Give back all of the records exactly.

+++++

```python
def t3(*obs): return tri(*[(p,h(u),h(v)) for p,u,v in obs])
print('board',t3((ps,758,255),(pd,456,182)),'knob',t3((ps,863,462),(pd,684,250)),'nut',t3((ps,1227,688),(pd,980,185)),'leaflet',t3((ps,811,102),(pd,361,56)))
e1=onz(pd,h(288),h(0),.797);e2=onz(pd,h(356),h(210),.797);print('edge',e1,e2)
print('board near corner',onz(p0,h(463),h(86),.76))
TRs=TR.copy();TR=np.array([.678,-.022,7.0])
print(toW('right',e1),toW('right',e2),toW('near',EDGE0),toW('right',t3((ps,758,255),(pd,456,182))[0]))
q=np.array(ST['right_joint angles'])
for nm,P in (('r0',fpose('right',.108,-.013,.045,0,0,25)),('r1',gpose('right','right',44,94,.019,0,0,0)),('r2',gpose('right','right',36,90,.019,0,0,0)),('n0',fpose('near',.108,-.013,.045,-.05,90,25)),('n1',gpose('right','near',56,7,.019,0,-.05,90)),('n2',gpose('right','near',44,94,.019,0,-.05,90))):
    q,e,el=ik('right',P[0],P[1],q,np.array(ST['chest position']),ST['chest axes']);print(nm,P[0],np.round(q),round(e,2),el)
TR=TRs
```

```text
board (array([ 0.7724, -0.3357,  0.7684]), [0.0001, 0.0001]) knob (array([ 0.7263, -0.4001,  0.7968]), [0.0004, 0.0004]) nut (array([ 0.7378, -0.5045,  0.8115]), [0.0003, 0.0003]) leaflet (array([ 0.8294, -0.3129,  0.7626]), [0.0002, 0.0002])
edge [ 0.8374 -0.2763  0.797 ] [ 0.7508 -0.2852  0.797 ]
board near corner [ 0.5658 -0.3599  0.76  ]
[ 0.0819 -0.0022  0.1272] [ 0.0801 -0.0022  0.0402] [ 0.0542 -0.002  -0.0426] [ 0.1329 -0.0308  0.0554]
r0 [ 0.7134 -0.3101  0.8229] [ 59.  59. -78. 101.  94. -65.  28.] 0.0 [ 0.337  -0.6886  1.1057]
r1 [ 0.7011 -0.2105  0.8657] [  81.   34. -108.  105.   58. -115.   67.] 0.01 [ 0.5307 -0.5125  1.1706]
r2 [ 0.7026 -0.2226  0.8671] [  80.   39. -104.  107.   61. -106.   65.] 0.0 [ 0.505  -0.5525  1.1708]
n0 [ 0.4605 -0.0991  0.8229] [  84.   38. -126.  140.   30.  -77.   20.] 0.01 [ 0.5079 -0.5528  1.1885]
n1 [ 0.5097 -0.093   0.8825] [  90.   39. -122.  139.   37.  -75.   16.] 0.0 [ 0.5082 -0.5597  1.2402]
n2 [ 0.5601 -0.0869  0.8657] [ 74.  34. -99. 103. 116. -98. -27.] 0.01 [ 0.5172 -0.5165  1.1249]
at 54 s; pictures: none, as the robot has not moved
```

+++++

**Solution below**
```python
def t3(*obs): return tri(*[(p,h(u),h(v)) for p,u,v in obs])
print('board',t3((ps,758,255),(pd,456,182)),'knob',t3((ps,863,462),(pd,684,250)),'nut',t3((ps,1227,688),(pd,980,185)),'leaflet',t3((ps,811,102),(pd,361,56)))
e1=onz(pd,h(288),h(0),.797);e2=onz(pd,h(356),h(210),.797);print('edge',e1,e2)
print('board near corner',onz(p0,h(463),h(86),.76))
TRs=TR.copy();TR=np.array([.678,-.022,7.0])
print(toW('right',e1),toW('right',e2),toW('near',EDGE0),toW('right',t3((ps,758,255),(pd,456,182))[0]))
q=np.array(ST['right_joint angles'])
for nm,P in (('r0',fpose('right',.108,-.013,.045,0,0,25)),('r1',gpose('right','right',44,94,.019,0,0,0)),('r2',gpose('right','right',36,90,.019,0,0,0)),('n0',fpose('near',.108,-.013,.045,-.05,90,25)),('n1',gpose('right','near',56,7,.019,0,-.05,90)),('n2',gpose('right','near',44,94,.019,0,-.05,90))):
    q,e,el=ik('right',P[0],P[1],q,np.array(ST['chest position']),ST['chest axes']);print(nm,P[0],np.round(q),round(e,2),el)
TR=TRs
```

```text
board (array([ 0.7724, -0.3357,  0.7684]), [0.0001, 0.0001]) knob (array([ 0.7263, -0.4001,  0.7968]), [0.0004, 0.0004]) nut (array([ 0.7378, -0.5045,  0.8115]), [0.0003, 0.0003]) leaflet (array([ 0.8294, -0.3129,  0.7626]), [0.0002, 0.0002])
edge [ 0.8374 -0.2763  0.797 ] [ 0.7508 -0.2852  0.797 ]
board near corner [ 0.5658 -0.3599  0.76  ]
[ 0.0819 -0.0022  0.1272] [ 0.0801 -0.0022  0.0402] [ 0.0542 -0.002  -0.0426] [ 0.1329 -0.0308  0.0554]
r0 [ 0.7134 -0.3101  0.8229] [ 59.  59. -78. 101.  94. -65.  28.] 0.0 [ 0.337  -0.6886  1.1057]
r1 [ 0.7011 -0.2105  0.8657] [  81.   34. -108.  105.   58. -115.   67.] 0.01 [ 0.5307 -0.5125  1.1706]
r2 [ 0.7026 -0.2226  0.8671] [  80.   39. -104.  107.   61. -106.   65.] 0.0 [ 0.505  -0.5525  1.1708]
n0 [ 0.4605 -0.0991  0.8229] [  84.   38. -126.  140.   30.  -77.   20.] 0.01 [ 0.5079 -0.5528  1.1885]
n1 [ 0.5097 -0.093   0.8825] [  90.   39. -122.  139.   37.  -75.   16.] 0.0 [ 0.5082 -0.5597  1.2402]
n2 [ 0.5601 -0.0869  0.8657] [ 74.  34. -99. 103. 116. -98. -27.] 0.01 [ 0.5172 -0.5165  1.1249]
at 54 s; pictures: none, as the robot has not moved
```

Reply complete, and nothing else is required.